クオンなら大丈夫だろ。それにクオンも楽しそうだったしいいじゃねぇか」


 腰に回った腕を離し、目を吊り上げて怒るナミにルフィが平然と返す。なぁ、とルフィに同意を求められて返そうとしたクオンの口からはしかし、別のものがこぼれ出た。


「ふ…ふ、ふふふ、あは、あっははははははははは!!」

「……クオン?」


 突然腹を抱えて笑い出したクオンの名をビビが呆然と紡ぐ。だがクオンはそれに返す余裕がなかった。涙がにじむほどに笑い、つられてにっしししと笑うルフィの顔を見て尚更笑う。被せられた麦わら帽子を押さえて表情を隠すが、こぼれる笑声と震える肩までは隠せない。
 クオンは笑いながらにじんだ涙を拭った。ああ、本当に愉快な気分だ。あふれる笑みを抑えようとするが、くつくつと喉が笑ってどうにもならない。
 楽しかった。美しいものを見た。いいものを見た。「良いもの」を見た。彼らとの間に線を引き、その線に近づきはしても決して越えないようにしていたのに、しようと思っていたのに、それを無遠慮に灼いた光はあまりに鮮烈だった。ああ、本当に、そんなことをしようと思っていた自分がバカらしいと思うほど。


「ははは、はは、……ふふ、……船長殿」


 麦わら帽子に手をかけ、ようやくおさまりつつある笑みに喉を震わせながらクオンは言葉を紡ぐ。ルフィに帽子を返して被せ、見るものすべてを撃ち落とすような美しい微笑みを浮かべるそのかおを真っ直ぐに向けた。


「とてもいいものを見させていただきました。ありがとうございます、楽しかったですよ」

「おう!」


 上機嫌に笑うクオンに、にっかりと上機嫌にルフィも笑う。

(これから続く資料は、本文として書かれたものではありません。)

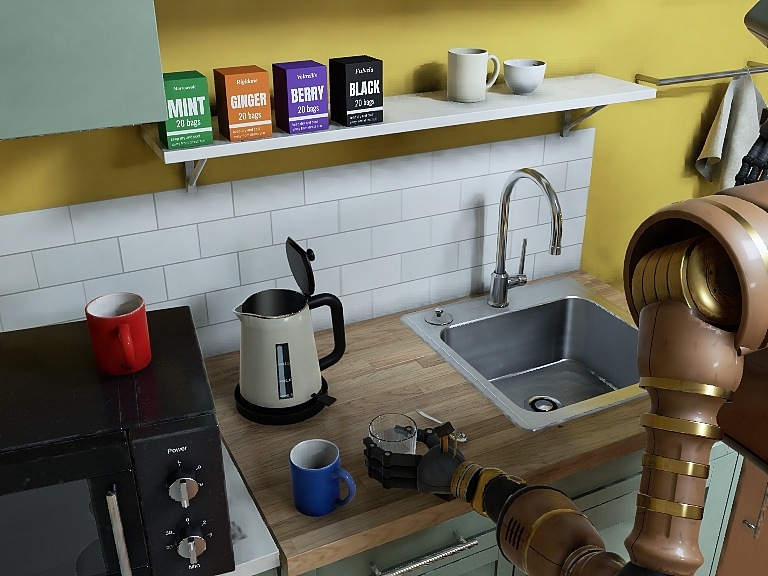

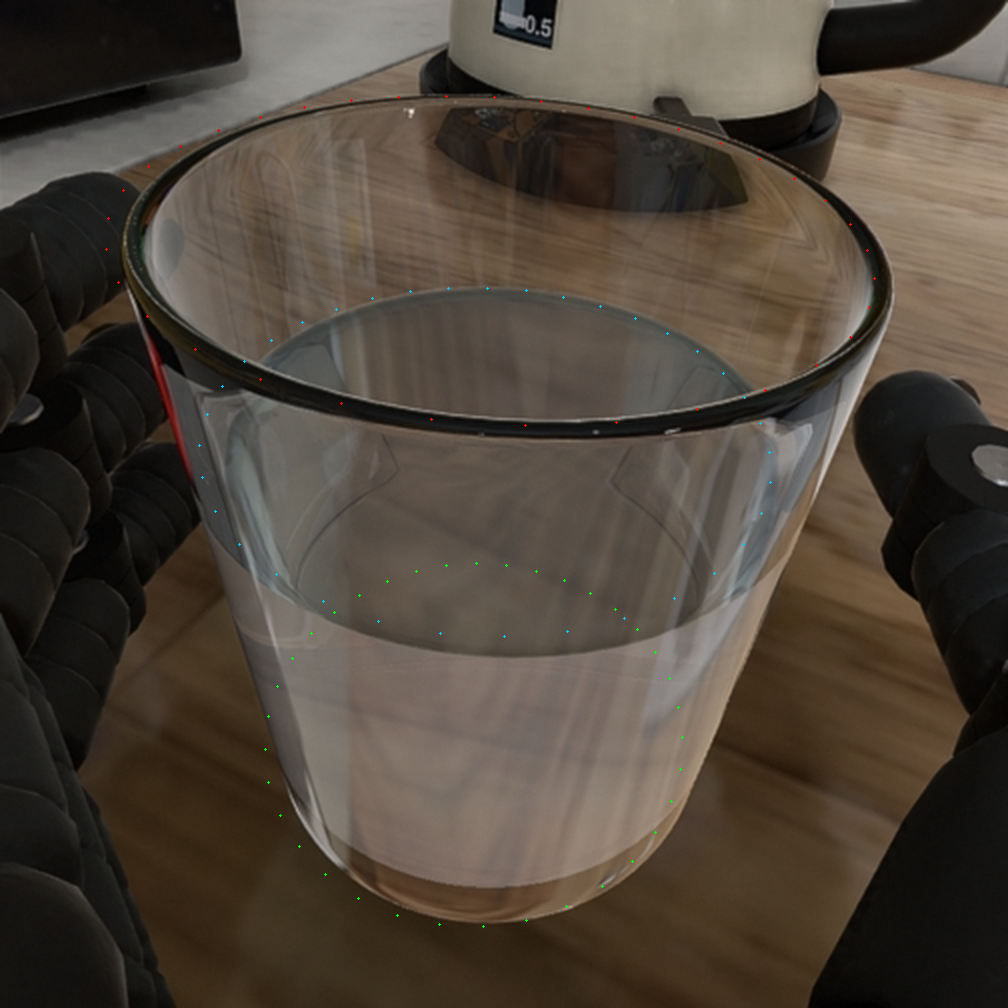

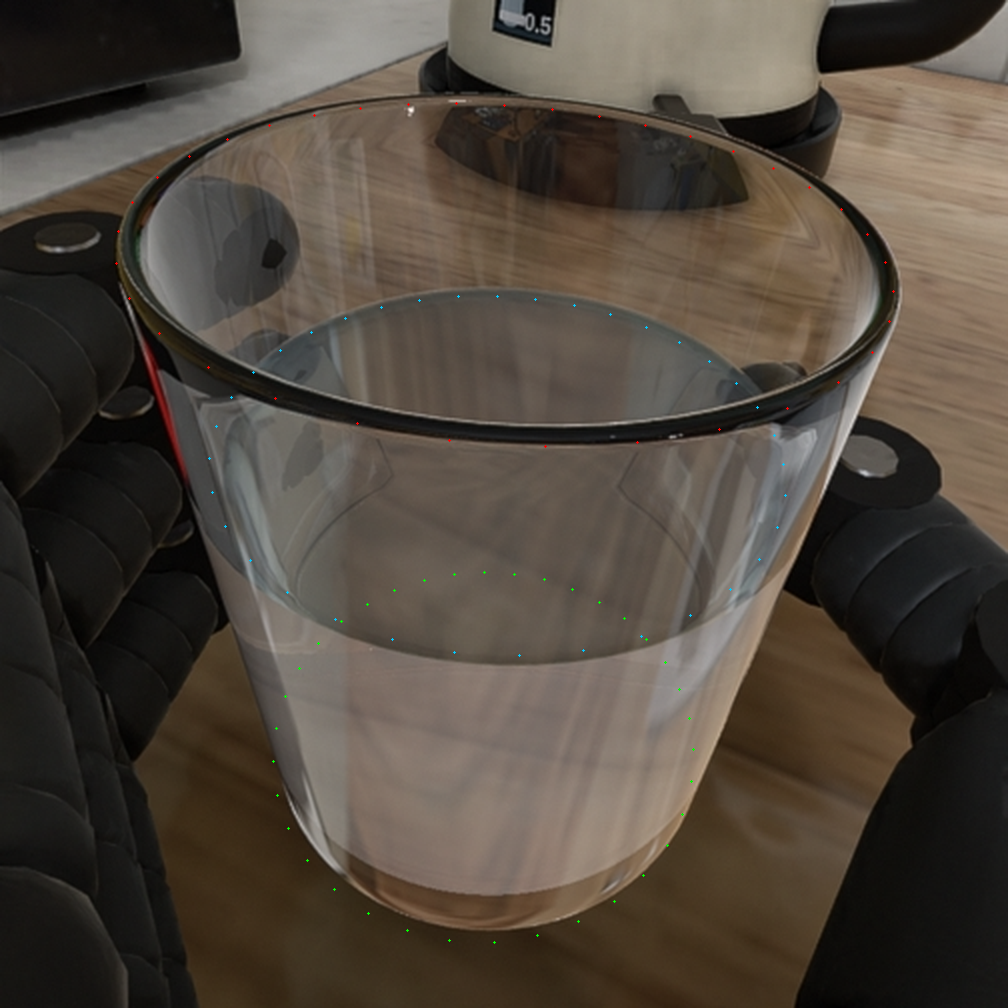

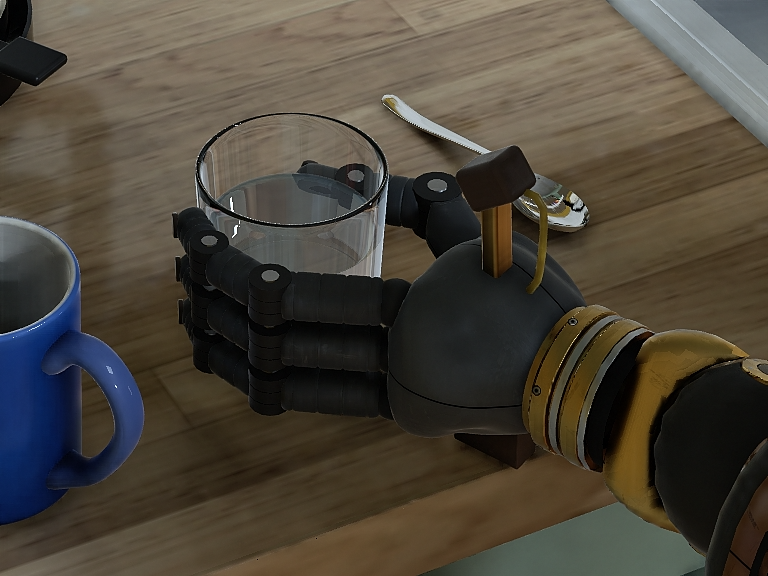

クオンの笑みに撃ち落とされて崩れ落ちたのはビビとナミとウソップとサンジで、人間の美醜がいまいちよく理解できないトナカイのチョッパーはそれでもクオンの笑みが美しいものだと分かり、何より言葉通り楽しそうだと読み取れてよかったな!と笑う。
 胸を押さえて甲板に倒れ込んだ面々を一瞥したゾロは深いため息をつき、ルフィとクオンに巻き込まれる前にひとり逃げ出して自分の肩に乗るハリネズミをじろりと睨んだ。


「あれどうにかしろ、お前の相棒だろ」

「きゅあはりゅり」


 短く鳴いたハリーが何と言ったのかは分からないが、諦めろ、という意味を多分に含んでいたことは、何となく読み取れた。